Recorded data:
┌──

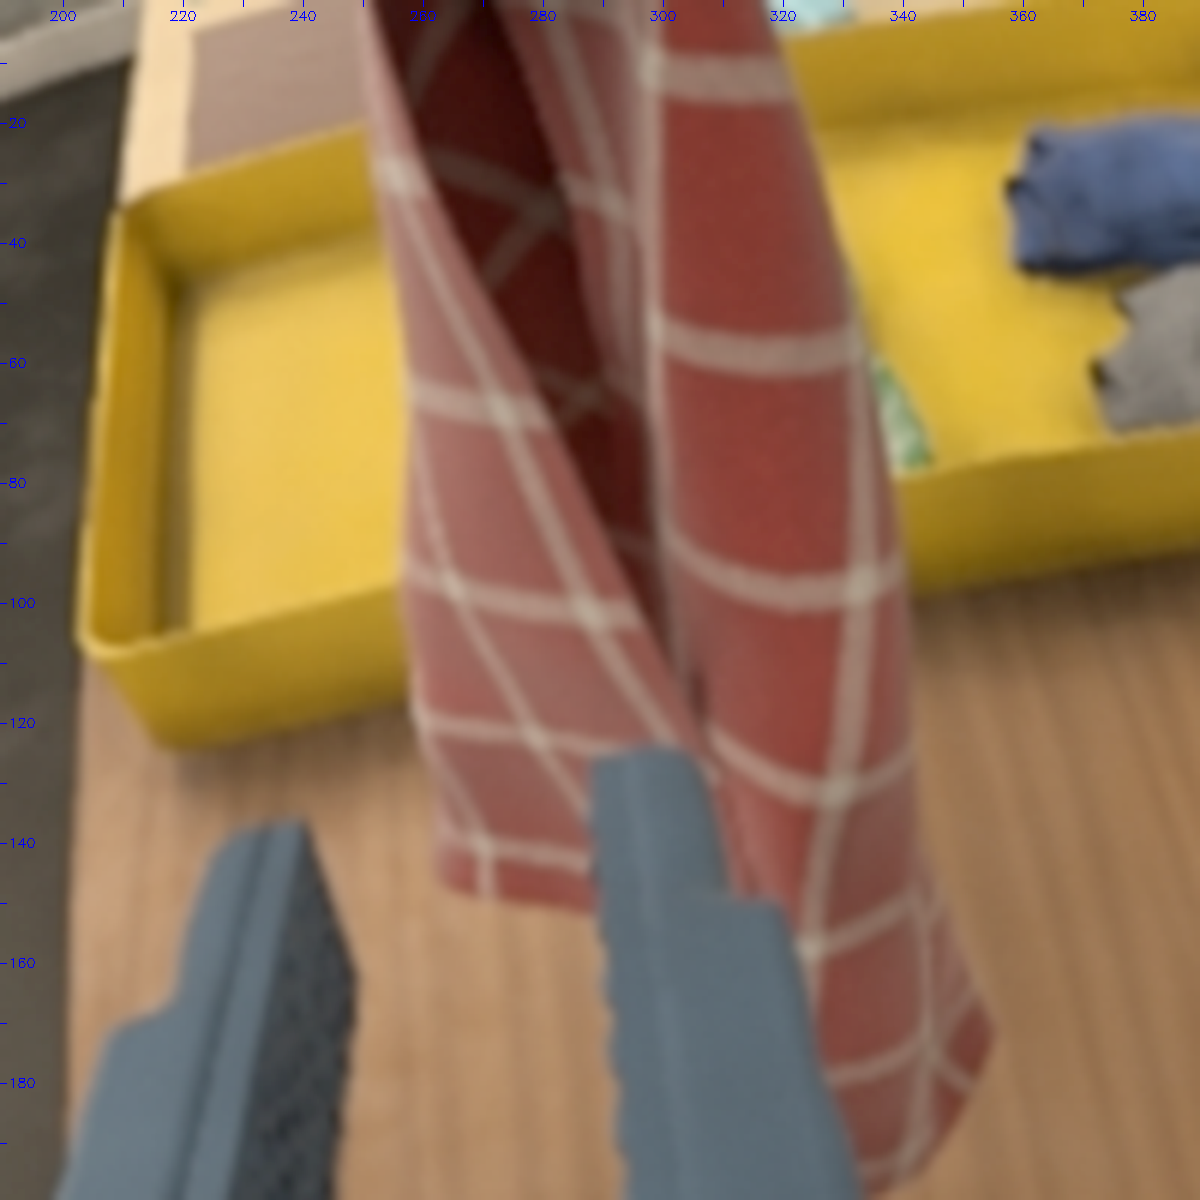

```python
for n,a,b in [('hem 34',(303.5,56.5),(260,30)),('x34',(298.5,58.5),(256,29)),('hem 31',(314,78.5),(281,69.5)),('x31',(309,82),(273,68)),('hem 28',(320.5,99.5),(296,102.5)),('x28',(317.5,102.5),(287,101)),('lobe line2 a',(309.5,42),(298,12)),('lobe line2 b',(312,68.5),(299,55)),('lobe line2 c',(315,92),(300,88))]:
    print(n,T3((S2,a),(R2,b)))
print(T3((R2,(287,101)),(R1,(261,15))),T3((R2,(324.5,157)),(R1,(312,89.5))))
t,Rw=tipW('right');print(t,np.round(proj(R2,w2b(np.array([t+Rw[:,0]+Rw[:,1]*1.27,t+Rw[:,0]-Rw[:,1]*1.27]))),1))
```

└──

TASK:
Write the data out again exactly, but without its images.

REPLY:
```python
for n,a,b in [('hem 34',(303.5,56.5),(260,30)),('x34',(298.5,58.5),(256,29)),('hem 31',(314,78.5),(281,69.5)),('x31',(309,82),(273,68)),('hem 28',(320.5,99.5),(296,102.5)),('x28',(317.5,102.5),(287,101)),('lobe line2 a',(309.5,42),(298,12)),('lobe line2 b',(312,68.5),(299,55)),('lobe line2 c',(315,92),(300,88))]:
    print(n,T3((S2,a),(R2,b)))
print(T3((R2,(287,101)),(R1,(261,15))),T3((R2,(324.5,157)),(R1,(312,89.5))))
t,Rw=tipW('right');print(t,np.round(proj(R2,w2b(np.array([t+Rw[:,0]+Rw[:,1]*1.27,t+Rw[:,0]-Rw[:,1]*1.27]))),1))
```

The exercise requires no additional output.